Es una mañana de un día cualquiera de estos días. El presente tecnológico se abre paso con una seguridad en sí mismo contagiosa. Hoy sale el nuevo disco de Radiohead, acaso la banda más original de las últimas décadas. El corazón late con fuerza. La banda inglesa liderada por Thom Yorke ha decidido vender su exquisito The king of limbs directamente desde su página web. Por apenas 10 dólares, estamos a un click del éxtasis. El monstruo se espanta, el gigante tiembla. En otra circunstancia, el disco hubiera llegado a México “importado”, por aproximadamente 300 pesos en las primeras semanas de venta. Y entre esa diferencia de precio, lo único que importa es recrear, recuperar, aquella emoción primitiva: escuchar una música que nutrirá especialmente mi visión del mundo, oír algo que quiero y no que me están vendiendo.

Escucho por Internet un programa de radio que conduce un amigo querido en Argentina. De pronto, suena la voz de la cantante Liliana Herrero. Se trata de una canción escrita por el uruguayo Fernando Cabrera, “La casa de al lado”. Jamás la había oído. La versión es impresionante, me conmueve hasta los huesos. ¿Estará esa canción en algunos de los discos que tengo de Fernando? Compro la versión de Liliana en iTunes. Un amigo en Buenos Aires que está en el Facebook dice que la versión original es de la película uruguaya El dirigible y que el cantante Juan Carlos Baglietto ya la había grabado en un disco titulado Sabe quién. ¡Tengo ese disco! Lo compré en la Planta de luz cuando vinieron Baglietto y Lito Vitale a dar un concierto en México. Es buena también la versión de Juan. Buceo en youtube y encuentro “La casa de al lado” cantada por Fernando Cabrera, pero además me entero que el fallecido cantautor uruguayo Pablo Estramín hizo su propia versión. Hoy, como ayer, las disqueras no venden ni a Baglietto, ni a Estramín, ni a Liliana Herrero ni a Fernando Cabrera. Hoy, como ayer, la música es aquello que pasa mientras los sellos discográficos nos quieren hacer creer que lo que ellos venden es la música.

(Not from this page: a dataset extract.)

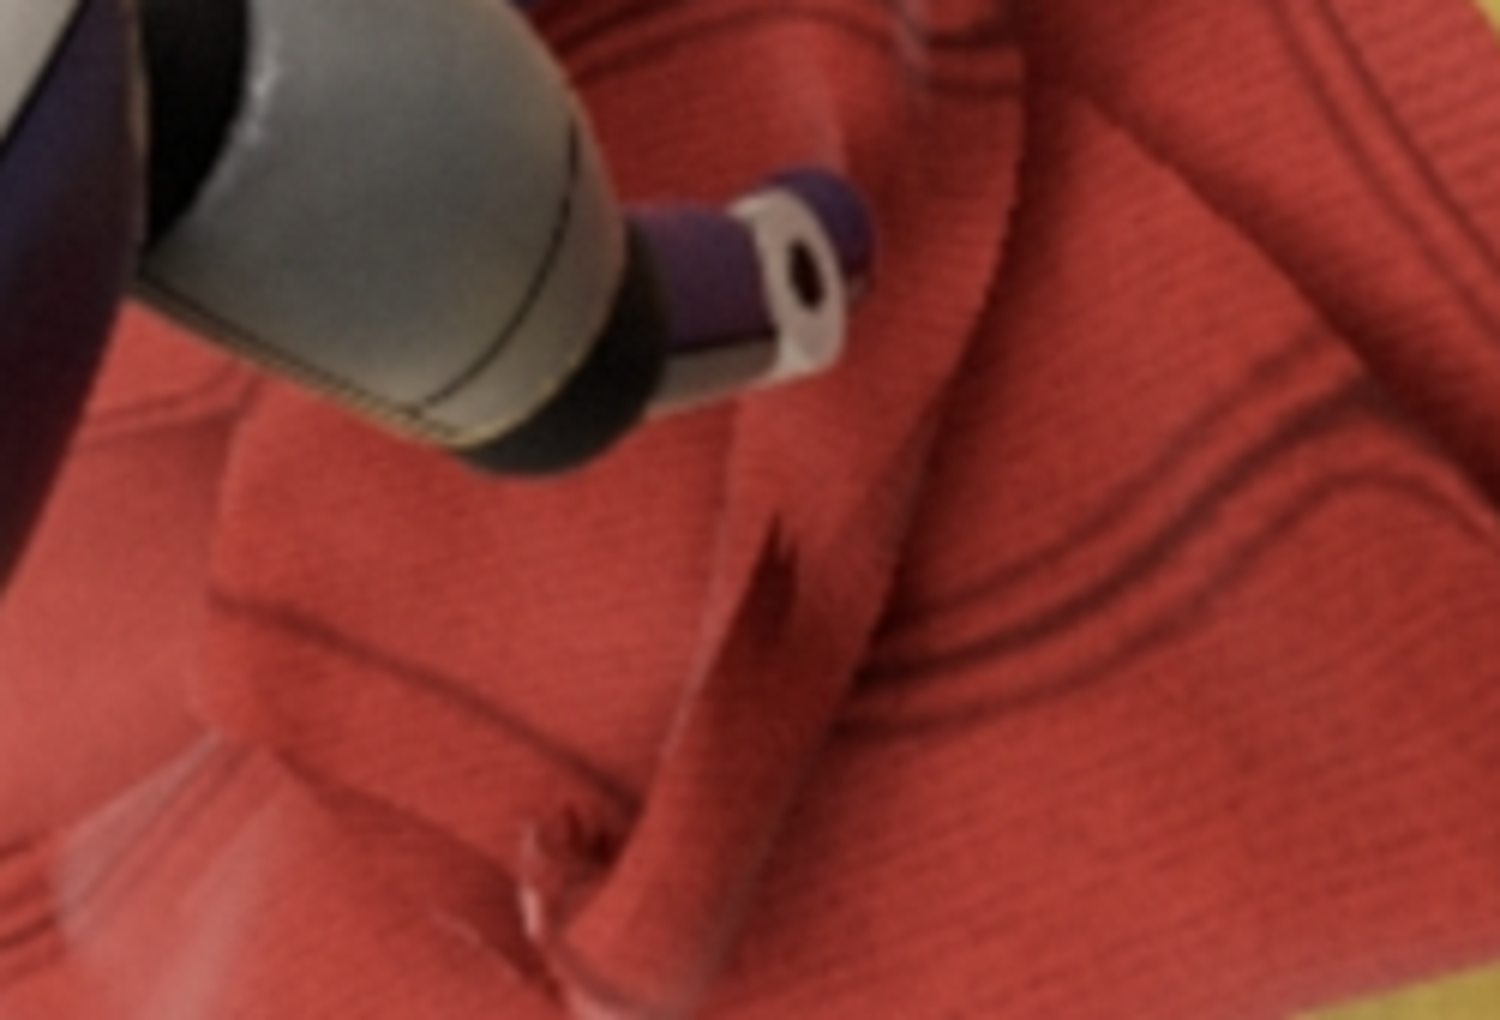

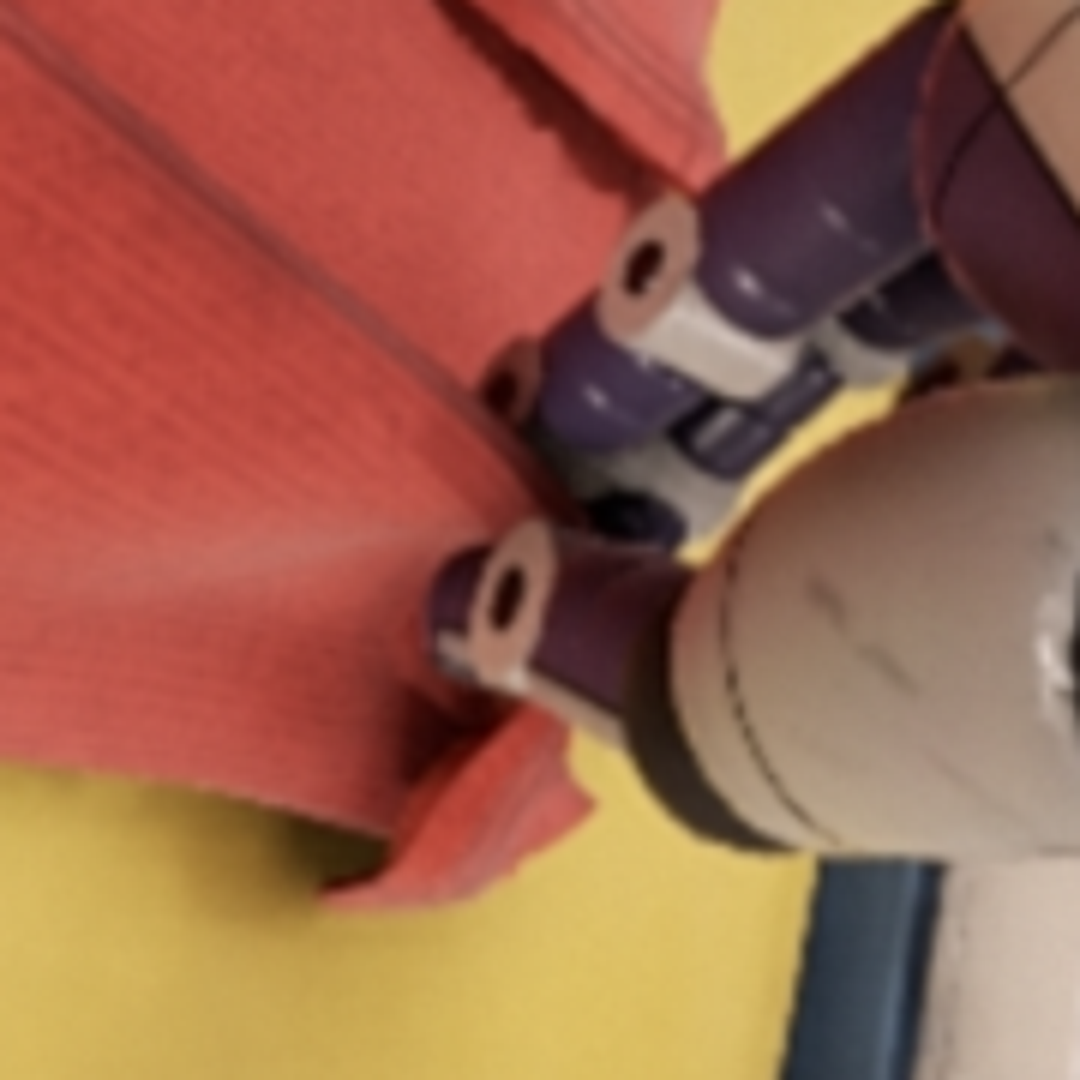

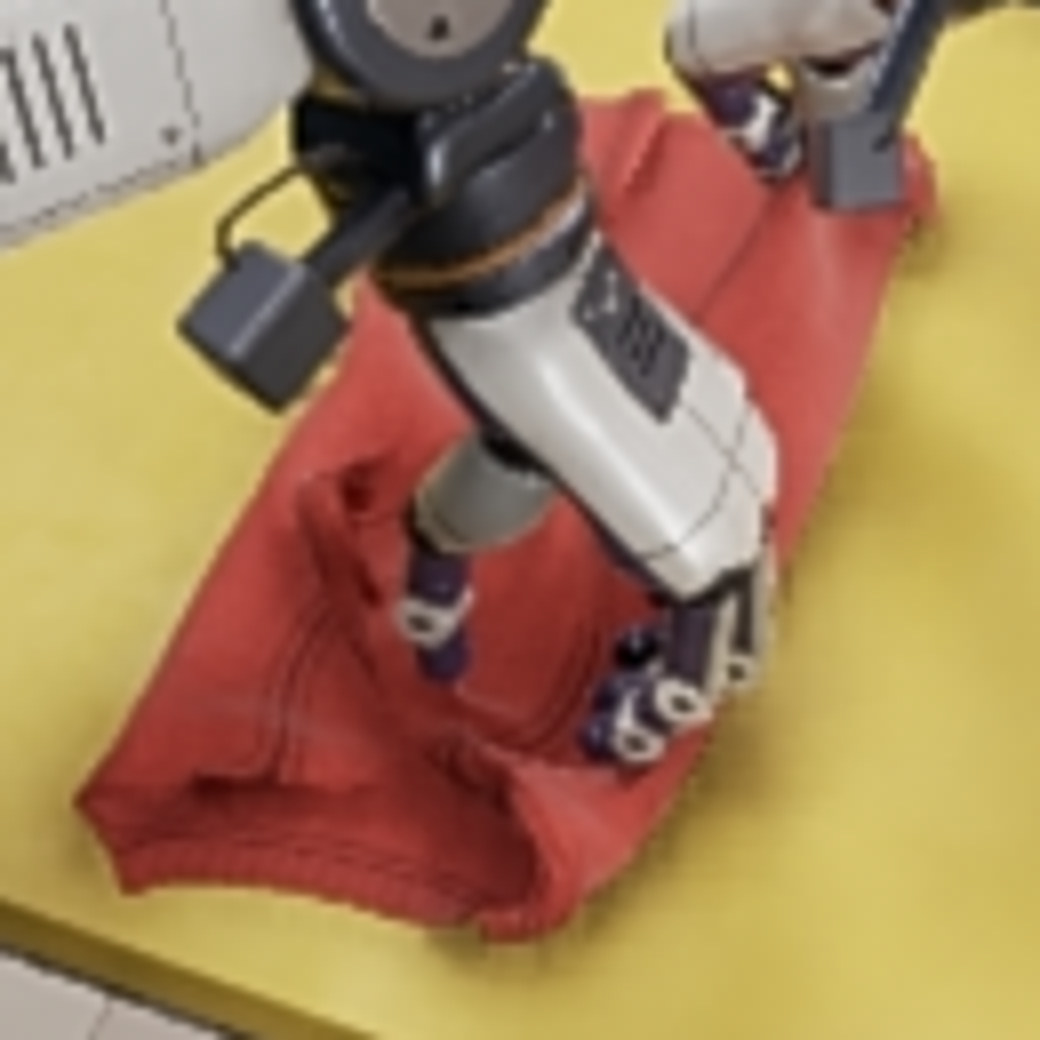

Si nada ha cambiado, ¿por qué tiembla entonces el gigante? Porque hoy, al contrario de ayer, son muchas más las herramientas que cualquier melómano tiene para encontrarse con aquella canción que sonaba en una tarde de barrio, en una habitación en penumbras, cuando casi era un niño y algo sonó desde un aparato y transformó su oído para siempre. Será hora que el gigante comience a vender hamburguesas, me digo.